I saw an exhibit of Georgia O’Keeffe’s work at the Art Gallery of Ontario this summer. I was familiar with her large paintings of flowers but this was the first time I learned about her early life and her work in New York and in New Mexico where she lived for most of her adult life. The exhibit included photographs by Ansel Adams, Paul Strand and Alfred Stieglitz. She was in a relationship with Stieglitz and many of his photographs are nudes. There was also a documentary about O’Keeffe. It was very interesting and disheartening to see her disappointment in not being taken seriously as an artist in light of the nude photographs Stieglitz took of her. Critics persisted in looking for sexual innuendo in her paintings rather than seeing them as she intended – reflections of what she saw in nature. They do say that art is in the eye of the beholder and people will look for what they want to see.

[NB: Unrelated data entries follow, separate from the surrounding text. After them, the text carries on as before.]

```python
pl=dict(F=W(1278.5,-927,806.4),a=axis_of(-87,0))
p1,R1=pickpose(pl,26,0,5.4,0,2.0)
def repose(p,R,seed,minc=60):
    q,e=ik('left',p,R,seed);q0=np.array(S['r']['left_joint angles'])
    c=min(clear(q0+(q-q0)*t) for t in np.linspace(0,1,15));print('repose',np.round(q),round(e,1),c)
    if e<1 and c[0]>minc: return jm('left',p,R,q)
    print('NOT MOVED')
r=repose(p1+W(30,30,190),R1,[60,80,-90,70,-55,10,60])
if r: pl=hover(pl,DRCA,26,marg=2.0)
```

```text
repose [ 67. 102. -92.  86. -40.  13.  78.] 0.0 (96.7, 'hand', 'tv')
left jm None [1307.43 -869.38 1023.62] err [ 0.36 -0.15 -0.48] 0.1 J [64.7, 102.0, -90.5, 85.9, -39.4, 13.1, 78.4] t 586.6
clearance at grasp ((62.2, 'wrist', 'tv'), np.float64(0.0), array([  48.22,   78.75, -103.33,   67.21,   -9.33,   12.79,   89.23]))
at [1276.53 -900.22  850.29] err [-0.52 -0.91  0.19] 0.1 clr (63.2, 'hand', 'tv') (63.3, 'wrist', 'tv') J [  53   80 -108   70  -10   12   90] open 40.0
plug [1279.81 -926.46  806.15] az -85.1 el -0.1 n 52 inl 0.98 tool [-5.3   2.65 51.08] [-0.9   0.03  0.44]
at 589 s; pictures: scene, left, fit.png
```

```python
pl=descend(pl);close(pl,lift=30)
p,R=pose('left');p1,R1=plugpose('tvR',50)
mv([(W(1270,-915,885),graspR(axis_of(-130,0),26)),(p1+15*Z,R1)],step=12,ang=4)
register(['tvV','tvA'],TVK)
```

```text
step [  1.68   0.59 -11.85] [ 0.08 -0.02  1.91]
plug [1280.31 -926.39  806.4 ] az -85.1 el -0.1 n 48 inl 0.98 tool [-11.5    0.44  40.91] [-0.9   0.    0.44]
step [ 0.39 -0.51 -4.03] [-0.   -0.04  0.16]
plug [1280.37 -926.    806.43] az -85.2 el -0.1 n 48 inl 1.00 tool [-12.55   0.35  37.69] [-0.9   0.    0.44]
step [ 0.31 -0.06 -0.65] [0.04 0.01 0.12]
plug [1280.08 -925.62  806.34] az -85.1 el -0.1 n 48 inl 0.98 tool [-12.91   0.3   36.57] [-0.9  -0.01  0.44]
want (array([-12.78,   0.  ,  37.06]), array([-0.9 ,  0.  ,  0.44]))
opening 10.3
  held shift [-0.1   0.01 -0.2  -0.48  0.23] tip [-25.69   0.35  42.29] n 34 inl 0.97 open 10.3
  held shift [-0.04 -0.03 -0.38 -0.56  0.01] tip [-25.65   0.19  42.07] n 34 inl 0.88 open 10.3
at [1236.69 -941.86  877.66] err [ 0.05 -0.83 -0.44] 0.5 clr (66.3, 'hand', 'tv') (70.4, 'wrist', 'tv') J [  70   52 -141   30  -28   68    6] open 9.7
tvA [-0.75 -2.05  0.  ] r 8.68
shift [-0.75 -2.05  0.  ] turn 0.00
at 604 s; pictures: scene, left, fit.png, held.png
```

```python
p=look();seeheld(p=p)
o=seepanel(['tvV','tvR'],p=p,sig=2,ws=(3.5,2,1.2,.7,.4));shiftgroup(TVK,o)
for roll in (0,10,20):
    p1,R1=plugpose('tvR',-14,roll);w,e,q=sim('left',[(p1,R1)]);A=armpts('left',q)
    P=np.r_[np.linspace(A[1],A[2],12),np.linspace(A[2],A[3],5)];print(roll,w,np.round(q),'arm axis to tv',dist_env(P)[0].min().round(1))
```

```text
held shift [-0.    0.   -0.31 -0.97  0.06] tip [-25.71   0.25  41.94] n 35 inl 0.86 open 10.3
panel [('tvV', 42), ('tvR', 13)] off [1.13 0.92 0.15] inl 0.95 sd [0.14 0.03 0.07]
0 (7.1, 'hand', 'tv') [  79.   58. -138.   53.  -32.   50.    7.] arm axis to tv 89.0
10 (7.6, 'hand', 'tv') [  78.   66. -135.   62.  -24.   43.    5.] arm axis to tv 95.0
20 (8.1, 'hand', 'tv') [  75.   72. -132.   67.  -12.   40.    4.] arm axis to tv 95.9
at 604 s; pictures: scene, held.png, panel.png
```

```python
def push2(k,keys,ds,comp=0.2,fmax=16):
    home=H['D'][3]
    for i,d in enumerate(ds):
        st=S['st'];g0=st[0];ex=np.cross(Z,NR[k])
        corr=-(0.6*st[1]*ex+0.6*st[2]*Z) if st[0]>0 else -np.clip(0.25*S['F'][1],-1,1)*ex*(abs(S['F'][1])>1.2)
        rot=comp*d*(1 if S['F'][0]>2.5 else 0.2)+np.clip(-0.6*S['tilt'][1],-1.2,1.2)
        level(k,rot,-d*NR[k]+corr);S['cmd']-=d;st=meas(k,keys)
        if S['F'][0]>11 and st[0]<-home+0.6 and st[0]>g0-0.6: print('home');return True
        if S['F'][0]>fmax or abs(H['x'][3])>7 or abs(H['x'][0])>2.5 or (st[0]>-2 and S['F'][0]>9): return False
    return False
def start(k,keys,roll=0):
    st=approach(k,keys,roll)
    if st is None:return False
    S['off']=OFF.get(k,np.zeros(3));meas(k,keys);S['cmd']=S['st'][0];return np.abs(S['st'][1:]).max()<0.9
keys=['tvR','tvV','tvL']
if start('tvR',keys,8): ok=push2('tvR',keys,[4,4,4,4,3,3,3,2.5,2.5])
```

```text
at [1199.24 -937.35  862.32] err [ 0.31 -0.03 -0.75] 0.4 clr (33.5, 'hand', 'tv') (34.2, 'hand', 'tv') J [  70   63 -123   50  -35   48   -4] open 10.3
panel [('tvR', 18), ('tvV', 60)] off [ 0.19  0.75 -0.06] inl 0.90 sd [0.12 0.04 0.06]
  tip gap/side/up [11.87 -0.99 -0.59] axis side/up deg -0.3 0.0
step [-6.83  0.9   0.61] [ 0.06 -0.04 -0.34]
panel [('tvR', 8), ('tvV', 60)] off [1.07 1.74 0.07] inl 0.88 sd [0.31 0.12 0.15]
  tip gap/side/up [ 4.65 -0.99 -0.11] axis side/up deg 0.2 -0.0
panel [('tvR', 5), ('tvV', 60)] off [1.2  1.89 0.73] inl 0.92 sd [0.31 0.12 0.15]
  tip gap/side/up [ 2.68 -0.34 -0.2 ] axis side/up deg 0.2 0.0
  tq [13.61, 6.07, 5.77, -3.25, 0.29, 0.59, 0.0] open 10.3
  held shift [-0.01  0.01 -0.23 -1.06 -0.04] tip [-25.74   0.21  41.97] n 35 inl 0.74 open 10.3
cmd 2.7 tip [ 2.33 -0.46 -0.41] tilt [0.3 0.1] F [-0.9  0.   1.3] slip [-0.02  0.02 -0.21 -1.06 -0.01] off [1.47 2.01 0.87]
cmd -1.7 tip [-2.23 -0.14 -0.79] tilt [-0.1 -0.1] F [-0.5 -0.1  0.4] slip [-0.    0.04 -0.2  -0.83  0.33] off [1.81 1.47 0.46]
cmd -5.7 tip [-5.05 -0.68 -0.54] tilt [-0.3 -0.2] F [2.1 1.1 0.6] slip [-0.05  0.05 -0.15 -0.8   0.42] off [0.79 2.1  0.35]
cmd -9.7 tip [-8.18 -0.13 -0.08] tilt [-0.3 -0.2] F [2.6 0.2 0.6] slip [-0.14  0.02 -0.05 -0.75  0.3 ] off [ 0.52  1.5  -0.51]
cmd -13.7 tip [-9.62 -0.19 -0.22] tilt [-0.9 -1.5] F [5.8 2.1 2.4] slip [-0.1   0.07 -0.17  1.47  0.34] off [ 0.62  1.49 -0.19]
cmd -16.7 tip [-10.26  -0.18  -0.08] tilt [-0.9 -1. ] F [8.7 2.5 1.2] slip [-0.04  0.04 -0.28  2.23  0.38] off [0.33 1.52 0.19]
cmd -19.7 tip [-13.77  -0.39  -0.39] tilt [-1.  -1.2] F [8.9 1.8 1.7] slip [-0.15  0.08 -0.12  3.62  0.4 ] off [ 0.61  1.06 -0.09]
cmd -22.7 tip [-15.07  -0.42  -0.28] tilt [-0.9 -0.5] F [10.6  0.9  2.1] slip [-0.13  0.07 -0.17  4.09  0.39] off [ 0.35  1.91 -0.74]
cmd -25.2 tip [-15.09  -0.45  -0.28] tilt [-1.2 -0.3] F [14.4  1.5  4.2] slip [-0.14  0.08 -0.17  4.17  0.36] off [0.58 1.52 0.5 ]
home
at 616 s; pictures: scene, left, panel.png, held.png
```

The desert scenes of New Mexico include many animal skulls as well as adobe buildings. My favourites were the colourful modern depictions of water such as stormy weather in “Nature Forms – Gaspé” after her visit to Canada in 1932.
Unfortunately, O’Keeffe’s exhibit is no longer at the AGO in Toronto. However, if you are in Salem Massachusetts in the US, you can see an exhibit of her work at the Peabody Essex Museum from December 16, 2017 to April 1, 2018.